CXXXVIII
Enter Capitu

When I lifted my head, I saw the figure of Capitu before me. Here is another scene that will seem staged, and yet it’s as natural as the first, since mother and son were going to mass, and Capitu never went out without speaking to me. Nowadays it was a dry, brief word; most times, I didn’t even look at her. She always looked at me, waiting.

This time, when I saw her, I don’t know if it was in my eyes, but Capitu seemed pale to me. There followed one of those silences which can, without exaggeration, be described as lasting a century, time seems to stretch out so in moments of great crisis. Capitu regained her composure; she told her son to go out, and asked me to explain …

“There’s nothing to explain,” I said.

“There’s everything to explain; I don’t understand your tears or Ezequiel’s. What’s happened between you?”

“Didn’t you hear what I said to him?”

Capitu replied that she had heard crying and the sound of words. I think she had heard everything clearly, but to confess it would have meant losing the hope of silence and of reconciliation; for this reason she denied hearing anything and only confirmed what she had seen. Without telling her of the coffee episode, I repeated the words at the end of the chapter.

“What?” she said as if she had heard wrong.

“That he is not my son.”

Great was Capitu’s stupefaction, and the indignation that followed was no less, and both of them so natural that they would have made the first eyewitnesses in our law courts doubt what they had seen. I’ve heard that they exist for all kinds of cases: it’s just a question of paying the right price. I don’t think it’s true, the more so as the person who told me had just lost an action. But, whether or not there are witnesses for hire, mine was reliable; nature itself swore on her own behalf, and I had no wish to doubt her. So, paying no attention to Capitu’s words, to her gestures, to the pain that twisted her features, to anything at all, I repeated the words I had said twice with such resolution that she began to give way. After some moments, she said to me:

“Such an insult can only be explained by sincere conviction; however, you, who were so jealous of my least gesture, never showed the least shadow of suspicion. Where did you get such a notion? Tell me,” she went on, seeing I said nothing in reply, “tell me everything; after what I’ve heard, I can hear the rest, it can’t be much. What has given you such a conviction now? Come on, Bentinho, tell me, tell me! Send me away now, but tell me everything first.”

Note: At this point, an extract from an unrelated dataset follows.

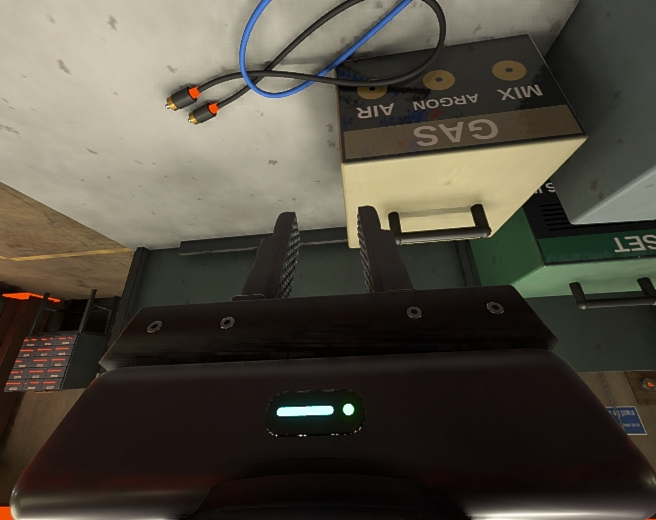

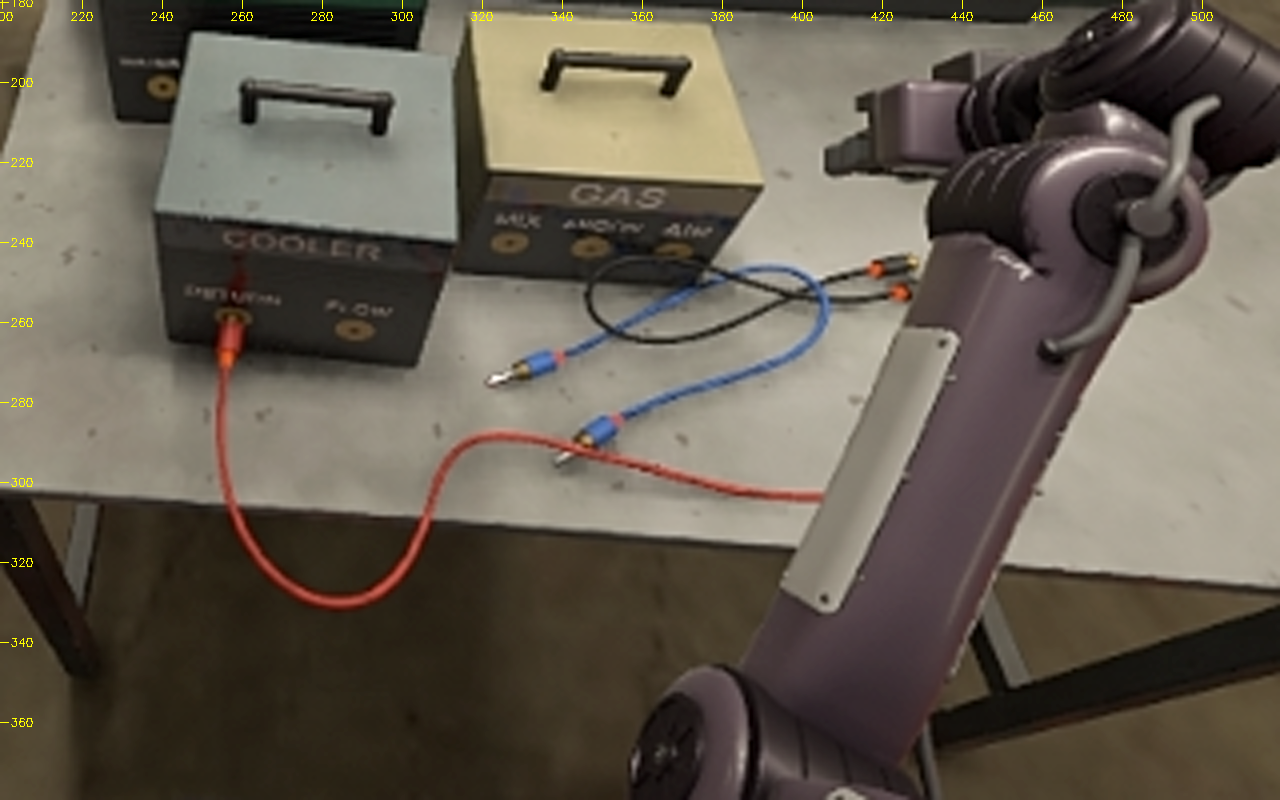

“There are things that can’t be said.”

“That can’t be said by halves; but now you’ve said the half, tell me everything.”

She had sat down on a chair by the table. She might have been a little confused: her bearing was not that of an accused woman. I asked her once again not to insist.

“No, Bentinho, either tell me the rest, so that I can defend myself, if you think I have a defense, or I’ll ask for an immediate separation: I can’t take any more!”

“The separation is already decided on,” I replied taking up her suggestion. “It would have been better to have done it by means of hints, or in complete silence; each of us would have gone his way, with his own wound. Since you insist, however, here is what I can say, and it’s all.”

I didn’t say everything; I could hardly refer to the affair with Escobar without uttering his name. Capitu could not prevent herself laughing, with a laugh that I am sorry not to be able to transcribe here; then in a tone both ironic and melancholy:

“Even the deceased! Not even the dead escape your jealousy!”

She adjusted her short cape and stood up. She sighed, I think she sighed, while I, who wanted nothing more than her complete vindication, said some words I can’t remember to this effect. Capitu looked at me disdainfully, and murmured:

“I know the reason for this; it’s the accident of the resemblance … The will of God must explain it all … You’re laughing? It’s natural; in spite of the seminary, you don’t believe in God; I do … But don’t let’s talk of it any more; it’s not right for us to say any more.”